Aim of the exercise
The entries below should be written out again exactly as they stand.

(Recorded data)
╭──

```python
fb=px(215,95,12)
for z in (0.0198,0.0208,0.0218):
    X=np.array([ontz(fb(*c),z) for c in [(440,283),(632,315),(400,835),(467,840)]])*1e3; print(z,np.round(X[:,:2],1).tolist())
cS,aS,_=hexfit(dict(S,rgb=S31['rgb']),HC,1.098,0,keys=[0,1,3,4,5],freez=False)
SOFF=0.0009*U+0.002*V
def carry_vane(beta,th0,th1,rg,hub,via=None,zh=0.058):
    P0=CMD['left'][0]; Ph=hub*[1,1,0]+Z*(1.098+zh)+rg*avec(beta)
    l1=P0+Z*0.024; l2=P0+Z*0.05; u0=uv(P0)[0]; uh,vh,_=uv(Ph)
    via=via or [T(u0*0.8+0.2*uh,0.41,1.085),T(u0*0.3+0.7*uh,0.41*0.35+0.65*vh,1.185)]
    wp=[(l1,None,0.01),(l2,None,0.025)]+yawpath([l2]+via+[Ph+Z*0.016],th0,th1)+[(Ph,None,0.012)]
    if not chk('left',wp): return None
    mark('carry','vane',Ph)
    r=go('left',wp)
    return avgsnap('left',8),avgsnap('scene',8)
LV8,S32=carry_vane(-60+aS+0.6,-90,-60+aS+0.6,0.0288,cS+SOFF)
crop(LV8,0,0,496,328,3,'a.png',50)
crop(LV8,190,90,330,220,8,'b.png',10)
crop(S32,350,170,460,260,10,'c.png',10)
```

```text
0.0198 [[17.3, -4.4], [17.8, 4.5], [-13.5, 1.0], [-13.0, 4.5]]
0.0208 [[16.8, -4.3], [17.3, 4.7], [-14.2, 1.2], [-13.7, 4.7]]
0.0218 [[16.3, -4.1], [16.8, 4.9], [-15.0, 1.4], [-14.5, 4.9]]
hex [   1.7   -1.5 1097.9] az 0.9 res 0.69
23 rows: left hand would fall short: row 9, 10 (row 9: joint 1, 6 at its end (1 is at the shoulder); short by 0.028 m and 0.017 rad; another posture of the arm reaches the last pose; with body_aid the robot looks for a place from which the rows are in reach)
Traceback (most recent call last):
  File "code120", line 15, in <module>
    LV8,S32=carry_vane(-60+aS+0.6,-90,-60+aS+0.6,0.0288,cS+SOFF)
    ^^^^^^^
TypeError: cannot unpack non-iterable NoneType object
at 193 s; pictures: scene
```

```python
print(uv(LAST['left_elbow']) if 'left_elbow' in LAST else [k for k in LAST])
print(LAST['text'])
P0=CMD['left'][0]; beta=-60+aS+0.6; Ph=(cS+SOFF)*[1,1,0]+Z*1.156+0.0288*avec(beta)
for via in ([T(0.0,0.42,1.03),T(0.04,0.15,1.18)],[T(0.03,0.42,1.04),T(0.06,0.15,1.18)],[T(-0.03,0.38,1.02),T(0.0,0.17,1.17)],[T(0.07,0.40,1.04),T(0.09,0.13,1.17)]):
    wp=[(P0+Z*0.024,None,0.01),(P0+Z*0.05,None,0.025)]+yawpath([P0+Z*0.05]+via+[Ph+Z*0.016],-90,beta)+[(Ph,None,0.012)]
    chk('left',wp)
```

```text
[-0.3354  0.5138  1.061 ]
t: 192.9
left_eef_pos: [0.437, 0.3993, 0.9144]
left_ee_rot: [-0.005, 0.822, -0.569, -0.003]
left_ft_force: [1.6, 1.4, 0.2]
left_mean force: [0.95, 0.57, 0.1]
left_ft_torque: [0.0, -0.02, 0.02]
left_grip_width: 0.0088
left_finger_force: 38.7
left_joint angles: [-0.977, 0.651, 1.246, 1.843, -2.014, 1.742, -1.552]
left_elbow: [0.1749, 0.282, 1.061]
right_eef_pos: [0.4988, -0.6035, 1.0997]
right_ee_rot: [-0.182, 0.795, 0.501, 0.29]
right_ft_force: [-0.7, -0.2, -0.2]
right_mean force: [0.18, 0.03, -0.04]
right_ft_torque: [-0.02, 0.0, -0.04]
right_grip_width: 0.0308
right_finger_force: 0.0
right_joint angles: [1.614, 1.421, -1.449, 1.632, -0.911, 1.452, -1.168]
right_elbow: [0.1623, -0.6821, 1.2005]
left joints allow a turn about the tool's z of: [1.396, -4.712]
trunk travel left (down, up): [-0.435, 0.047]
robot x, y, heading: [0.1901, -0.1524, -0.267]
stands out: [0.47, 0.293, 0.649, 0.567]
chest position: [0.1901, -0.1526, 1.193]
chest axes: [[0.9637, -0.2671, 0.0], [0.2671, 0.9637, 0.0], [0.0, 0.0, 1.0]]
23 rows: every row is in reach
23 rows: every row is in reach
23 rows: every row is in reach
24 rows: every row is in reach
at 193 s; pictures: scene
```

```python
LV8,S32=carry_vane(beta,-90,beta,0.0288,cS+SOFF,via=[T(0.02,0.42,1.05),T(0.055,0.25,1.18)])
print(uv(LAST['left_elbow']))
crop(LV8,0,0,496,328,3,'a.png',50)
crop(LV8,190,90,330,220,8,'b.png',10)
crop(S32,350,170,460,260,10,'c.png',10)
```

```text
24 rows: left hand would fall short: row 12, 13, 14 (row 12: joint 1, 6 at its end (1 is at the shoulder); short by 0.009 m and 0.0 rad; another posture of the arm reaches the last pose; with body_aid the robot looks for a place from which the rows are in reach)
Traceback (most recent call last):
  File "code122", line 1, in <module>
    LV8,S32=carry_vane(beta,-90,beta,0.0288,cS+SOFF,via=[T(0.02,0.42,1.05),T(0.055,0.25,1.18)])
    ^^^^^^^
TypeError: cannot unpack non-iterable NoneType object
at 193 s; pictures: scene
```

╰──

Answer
```python
fb=px(215,95,12)
for z in (0.0198,0.0208,0.0218):
    X=np.array([ontz(fb(*c),z) for c in [(440,283),(632,315),(400,835),(467,840)]])*1e3; print(z,np.round(X[:,:2],1).tolist())
cS,aS,_=hexfit(dict(S,rgb=S31['rgb']),HC,1.098,0,keys=[0,1,3,4,5],freez=False)
SOFF=0.0009*U+0.002*V
def carry_vane(beta,th0,th1,rg,hub,via=None,zh=0.058):
    P0=CMD['left'][0]; Ph=hub*[1,1,0]+Z*(1.098+zh)+rg*avec(beta)
    l1=P0+Z*0.024; l2=P0+Z*0.05; u0=uv(P0)[0]; uh,vh,_=uv(Ph)
    via=via or [T(u0*0.8+0.2*uh,0.41,1.085),T(u0*0.3+0.7*uh,0.41*0.35+0.65*vh,1.185)]
    wp=[(l1,None,0.01),(l2,None,0.025)]+yawpath([l2]+via+[Ph+Z*0.016],th0,th1)+[(Ph,None,0.012)]
    if not chk('left',wp): return None
    mark('carry','vane',Ph)
    r=go('left',wp)
    return avgsnap('left',8),avgsnap('scene',8)
LV8,S32=carry_vane(-60+aS+0.6,-90,-60+aS+0.6,0.0288,cS+SOFF)
crop(LV8,0,0,496,328,3,'a.png',50)
crop(LV8,190,90,330,220,8,'b.png',10)
crop(S32,350,170,460,260,10,'c.png',10)
```

```text
0.0198 [[17.3, -4.4], [17.8, 4.5], [-13.5, 1.0], [-13.0, 4.5]]
0.0208 [[16.8, -4.3], [17.3, 4.7], [-14.2, 1.2], [-13.7, 4.7]]
0.0218 [[16.3, -4.1], [16.8, 4.9], [-15.0, 1.4], [-14.5, 4.9]]
hex [   1.7   -1.5 1097.9] az 0.9 res 0.69
23 rows: left hand would fall short: row 9, 10 (row 9: joint 1, 6 at its end (1 is at the shoulder); short by 0.028 m and 0.017 rad; another posture of the arm reaches the last pose; with body_aid the robot looks for a place from which the rows are in reach)
Traceback (most recent call last):
  File "code120", line 15, in <module>
    LV8,S32=carry_vane(-60+aS+0.6,-90,-60+aS+0.6,0.0288,cS+SOFF)
    ^^^^^^^
TypeError: cannot unpack non-iterable NoneType object
at 193 s; pictures: scene
```

```python
print(uv(LAST['left_elbow']) if 'left_elbow' in LAST else [k for k in LAST])
print(LAST['text'])
P0=CMD['left'][0]; beta=-60+aS+0.6; Ph=(cS+SOFF)*[1,1,0]+Z*1.156+0.0288*avec(beta)
for via in ([T(0.0,0.42,1.03),T(0.04,0.15,1.18)],[T(0.03,0.42,1.04),T(0.06,0.15,1.18)],[T(-0.03,0.38,1.02),T(0.0,0.17,1.17)],[T(0.07,0.40,1.04),T(0.09,0.13,1.17)]):
    wp=[(P0+Z*0.024,None,0.01),(P0+Z*0.05,None,0.025)]+yawpath([P0+Z*0.05]+via+[Ph+Z*0.016],-90,beta)+[(Ph,None,0.012)]
    chk('left',wp)
```

```text
[-0.3354  0.5138  1.061 ]
t: 192.9
left_eef_pos: [0.437, 0.3993, 0.9144]
left_ee_rot: [-0.005, 0.822, -0.569, -0.003]
left_ft_force: [1.6, 1.4, 0.2]
left_mean force: [0.95, 0.57, 0.1]
left_ft_torque: [0.0, -0.02, 0.02]
left_grip_width: 0.0088
left_finger_force: 38.7
left_joint angles: [-0.977, 0.651, 1.246, 1.843, -2.014, 1.742, -1.552]
left_elbow: [0.1749, 0.282, 1.061]
right_eef_pos: [0.4988, -0.6035, 1.0997]
right_ee_rot: [-0.182, 0.795, 0.501, 0.29]
right_ft_force: [-0.7, -0.2, -0.2]
right_mean force: [0.18, 0.03, -0.04]
right_ft_torque: [-0.02, 0.0, -0.04]
right_grip_width: 0.0308
right_finger_force: 0.0
right_joint angles: [1.614, 1.421, -1.449, 1.632, -0.911, 1.452, -1.168]
right_elbow: [0.1623, -0.6821, 1.2005]
left joints allow a turn about the tool's z of: [1.396, -4.712]
trunk travel left (down, up): [-0.435, 0.047]
robot x, y, heading: [0.1901, -0.1524, -0.267]
stands out: [0.47, 0.293, 0.649, 0.567]
chest position: [0.1901, -0.1526, 1.193]
chest axes: [[0.9637, -0.2671, 0.0], [0.2671, 0.9637, 0.0], [0.0, 0.0, 1.0]]
23 rows: every row is in reach
23 rows: every row is in reach
23 rows: every row is in reach
24 rows: every row is in reach
at 193 s; pictures: scene
```

```python
LV8,S32=carry_vane(beta,-90,beta,0.0288,cS+SOFF,via=[T(0.02,0.42,1.05),T(0.055,0.25,1.18)])
print(uv(LAST['left_elbow']))
crop(LV8,0,0,496,328,3,'a.png',50)
crop(LV8,190,90,330,220,8,'b.png',10)
crop(S32,350,170,460,260,10,'c.png',10)
```

```text
24 rows: left hand would fall short: row 12, 13, 14 (row 12: joint 1, 6 at its end (1 is at the shoulder); short by 0.009 m and 0.0 rad; another posture of the arm reaches the last pose; with body_aid the robot looks for a place from which the rows are in reach)
Traceback (most recent call last):
  File "code122", line 1, in <module>
    LV8,S32=carry_vane(beta,-90,beta,0.0288,cS+SOFF,via=[T(0.02,0.42,1.05),T(0.055,0.25,1.18)])
    ^^^^^^^
TypeError: cannot unpack non-iterable NoneType object
at 193 s; pictures: scene
```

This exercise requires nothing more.